Birding the Carolina Sandhills National Wildlife Refuge

I am here in South Carolina for a music festival, and without my camera equipment to document this very productive birding trip, so I’ve decided to dabble in travel writing instead. So for those rare and misguided few who are a bit curious how a day of birding goes, please read on.

I was excited to make a trip to the Carolina Sandhills NWR, because it protects longleaf pine and wiregrass habitat that is characteristic of the American southeast. It used to cover 90 million acres, and now there are only 2 million acres remaining in fragmented regions. Altitudinally, it is the habitat just above the bottomland forest most famous for hosting the (presumably extinct) Ivory-billed Woodpecker. It is home to America’s only other endangered woodpecker, the Red-cockaded. The Carolina Sandhills NWR is one of its primary breeding grounds and perhaps the most reliable place in the world to find one. A survey twelve years ago estimated only about 12,500 birds of this species remained in the entire country, and during breeding season only about 400 birds would be spread throughout the 45,000 acres of this NWR. Despite the challenge and improbability, this was my top target species.

The day began with goatsuckers at dawn on the highway between Lugoff and McBee, SC. Having had only fleeting glimpses of goatsuckers in Costa Rica and Arizona, insufficient to identify to species level, this family had become a nemesis. But with a pair of Lesser Nighthawks over Mission Trails Regional Park two weeks ago my luck turned, and this morning despite cruising at 45mph, the two dark birds against a dusky sky showed bright white wing spots and long pointed wings—unmistakably a mated pair of Common Nighthawks, and my #434 for North America.

Arriving at the NWR, I began with a trail circling Pond A, a name typical of our utilitarian and highly managed wildlife refuges—they are a world apart from the constructed mythologies of our National Parks. I quickly became reacquainted with many familiar Eastern species from bluebirds to gnatcatchers, tanagers and the Brown-headed Nuthatch that had been my bonus from last year’s nief norf Festival in South Carolina. And then—woodpeckers! But alas, just the far more common Hairy Woodpecker, in the same family as the target. And then noisy calls from another familiar woodpecker, the Red-bellied. Plenty of trees were marked with paint by the NWR staff, indicating trees with nest holes made by Red-cockadeds, and I searched each diligently, but most trees are unused in any given year. After and hour and half, soaked with dew up to the waist and battling spiders and ticks, it was time to move on.

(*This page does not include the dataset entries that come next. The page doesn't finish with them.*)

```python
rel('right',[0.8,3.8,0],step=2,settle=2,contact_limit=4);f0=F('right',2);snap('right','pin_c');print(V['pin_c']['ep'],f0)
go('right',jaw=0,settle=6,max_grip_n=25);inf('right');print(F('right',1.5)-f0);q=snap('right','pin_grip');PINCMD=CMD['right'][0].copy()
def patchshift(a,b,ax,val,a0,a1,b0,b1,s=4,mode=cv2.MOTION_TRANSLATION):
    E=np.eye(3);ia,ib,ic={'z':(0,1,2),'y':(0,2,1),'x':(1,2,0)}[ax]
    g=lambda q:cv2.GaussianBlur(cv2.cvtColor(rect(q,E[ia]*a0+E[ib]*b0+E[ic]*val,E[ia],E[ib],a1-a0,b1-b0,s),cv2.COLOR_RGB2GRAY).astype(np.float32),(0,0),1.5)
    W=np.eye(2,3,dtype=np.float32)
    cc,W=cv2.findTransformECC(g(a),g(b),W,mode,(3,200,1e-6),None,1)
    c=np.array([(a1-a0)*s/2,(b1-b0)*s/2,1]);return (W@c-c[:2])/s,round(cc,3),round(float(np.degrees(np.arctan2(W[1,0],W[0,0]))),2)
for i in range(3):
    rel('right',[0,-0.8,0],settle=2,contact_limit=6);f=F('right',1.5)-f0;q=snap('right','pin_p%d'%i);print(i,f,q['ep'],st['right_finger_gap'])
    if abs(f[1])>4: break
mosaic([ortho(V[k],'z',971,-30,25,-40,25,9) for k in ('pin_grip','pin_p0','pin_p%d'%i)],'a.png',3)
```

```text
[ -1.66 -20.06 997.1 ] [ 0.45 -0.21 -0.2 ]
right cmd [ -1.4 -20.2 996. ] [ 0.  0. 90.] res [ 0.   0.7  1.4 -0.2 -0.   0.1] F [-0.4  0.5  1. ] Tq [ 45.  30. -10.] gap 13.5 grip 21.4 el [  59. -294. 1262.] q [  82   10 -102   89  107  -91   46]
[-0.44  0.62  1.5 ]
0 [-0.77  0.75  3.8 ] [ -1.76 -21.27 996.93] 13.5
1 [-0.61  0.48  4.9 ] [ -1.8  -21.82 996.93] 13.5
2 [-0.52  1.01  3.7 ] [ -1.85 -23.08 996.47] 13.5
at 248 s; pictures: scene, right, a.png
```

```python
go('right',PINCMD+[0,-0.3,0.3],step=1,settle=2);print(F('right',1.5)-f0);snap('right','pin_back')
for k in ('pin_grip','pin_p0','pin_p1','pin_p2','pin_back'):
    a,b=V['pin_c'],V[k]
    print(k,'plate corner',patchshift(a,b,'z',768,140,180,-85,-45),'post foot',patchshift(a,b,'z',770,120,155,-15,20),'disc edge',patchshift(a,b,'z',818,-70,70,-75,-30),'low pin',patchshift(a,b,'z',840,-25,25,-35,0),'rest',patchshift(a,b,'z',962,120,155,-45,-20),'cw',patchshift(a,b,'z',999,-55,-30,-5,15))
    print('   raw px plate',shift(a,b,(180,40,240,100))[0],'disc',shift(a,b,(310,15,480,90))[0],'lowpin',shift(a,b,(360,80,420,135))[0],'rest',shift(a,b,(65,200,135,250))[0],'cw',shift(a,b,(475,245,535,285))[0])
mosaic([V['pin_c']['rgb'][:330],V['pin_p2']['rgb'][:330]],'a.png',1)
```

Driving the road with the windows open, a call from grassy field caught my attention: a single clear tone followed by a trill. Bachman’s Sparrow! Another regional speciality on my get-list for the day. I pulled off, got out, waited, scanned with binoculars but no luck. The bird was too buried in the grassland to be visible. Verifying the call with my iPod confirms the ID, this is my #435. Countable, but hardly satisfying.

On to Martins Lake, where again I find plenty of trees with paint marks but no woodpeckers. Before getting back into the car, a tapping—more like a sapsucker than a woodpecker. From a tree about 50 feet away; scan, move a little to try a different angle, and now it sounds like a different tree; scan, move, scan, move. Every time it seems to be coming from somewhere else. A nesting Acorn woodpecker pulled this trick on me two weeks ago at Volcan Mountain. My guess is that a bird was in a nearer tree, carving a nest hollow from the inside, invisible. After ten minutes, I move on to Lake Bee.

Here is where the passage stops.